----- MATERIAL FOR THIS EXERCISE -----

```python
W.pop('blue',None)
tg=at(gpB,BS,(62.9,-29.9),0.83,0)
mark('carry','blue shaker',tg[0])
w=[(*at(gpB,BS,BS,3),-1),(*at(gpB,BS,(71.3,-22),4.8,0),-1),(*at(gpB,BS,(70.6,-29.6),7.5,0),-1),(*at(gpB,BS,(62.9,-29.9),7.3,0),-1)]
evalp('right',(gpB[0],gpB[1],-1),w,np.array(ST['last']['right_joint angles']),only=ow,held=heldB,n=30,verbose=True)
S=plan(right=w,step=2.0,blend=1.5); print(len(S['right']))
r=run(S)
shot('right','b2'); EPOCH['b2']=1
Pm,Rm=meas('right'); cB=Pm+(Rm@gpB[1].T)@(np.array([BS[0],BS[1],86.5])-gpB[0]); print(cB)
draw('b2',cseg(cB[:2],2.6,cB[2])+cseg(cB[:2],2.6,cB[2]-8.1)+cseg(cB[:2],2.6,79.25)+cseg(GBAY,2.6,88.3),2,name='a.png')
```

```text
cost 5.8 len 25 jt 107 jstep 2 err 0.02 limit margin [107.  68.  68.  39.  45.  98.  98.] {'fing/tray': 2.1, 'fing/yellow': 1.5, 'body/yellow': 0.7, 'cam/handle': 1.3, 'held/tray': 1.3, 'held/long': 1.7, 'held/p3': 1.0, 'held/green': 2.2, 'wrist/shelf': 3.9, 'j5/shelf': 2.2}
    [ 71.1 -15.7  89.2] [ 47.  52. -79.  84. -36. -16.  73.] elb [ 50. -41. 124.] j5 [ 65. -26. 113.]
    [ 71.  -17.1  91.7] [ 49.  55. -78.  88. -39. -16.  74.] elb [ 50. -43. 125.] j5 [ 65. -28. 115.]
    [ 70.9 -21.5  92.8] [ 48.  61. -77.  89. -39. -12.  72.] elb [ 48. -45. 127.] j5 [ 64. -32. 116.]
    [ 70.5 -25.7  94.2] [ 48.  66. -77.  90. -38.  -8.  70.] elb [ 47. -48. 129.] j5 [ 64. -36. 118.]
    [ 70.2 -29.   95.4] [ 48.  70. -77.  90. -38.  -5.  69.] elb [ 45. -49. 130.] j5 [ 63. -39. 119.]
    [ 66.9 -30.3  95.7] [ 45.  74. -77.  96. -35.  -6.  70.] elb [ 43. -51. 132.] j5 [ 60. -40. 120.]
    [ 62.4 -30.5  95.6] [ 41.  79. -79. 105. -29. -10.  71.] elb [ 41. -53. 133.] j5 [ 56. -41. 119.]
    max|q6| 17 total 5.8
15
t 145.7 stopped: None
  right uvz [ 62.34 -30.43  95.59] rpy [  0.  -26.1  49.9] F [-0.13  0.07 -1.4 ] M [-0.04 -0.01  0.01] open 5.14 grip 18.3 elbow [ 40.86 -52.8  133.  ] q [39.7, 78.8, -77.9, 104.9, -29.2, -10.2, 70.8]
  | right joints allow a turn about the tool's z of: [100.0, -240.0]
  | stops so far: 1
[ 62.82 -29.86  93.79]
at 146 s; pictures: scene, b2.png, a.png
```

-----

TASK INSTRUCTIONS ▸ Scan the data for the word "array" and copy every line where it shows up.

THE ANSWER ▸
evalp('right',(gpB[0],gpB[1],-1),w,np.array(ST['last']['right_joint angles']),only=ow,held=heldB,n=30,verbose=True)
Pm,Rm=meas('right'); cB=Pm+(Rm@gpB[1].T)@(np.array([BS[0],BS[1],86.5])-gpB[0]); print(cB)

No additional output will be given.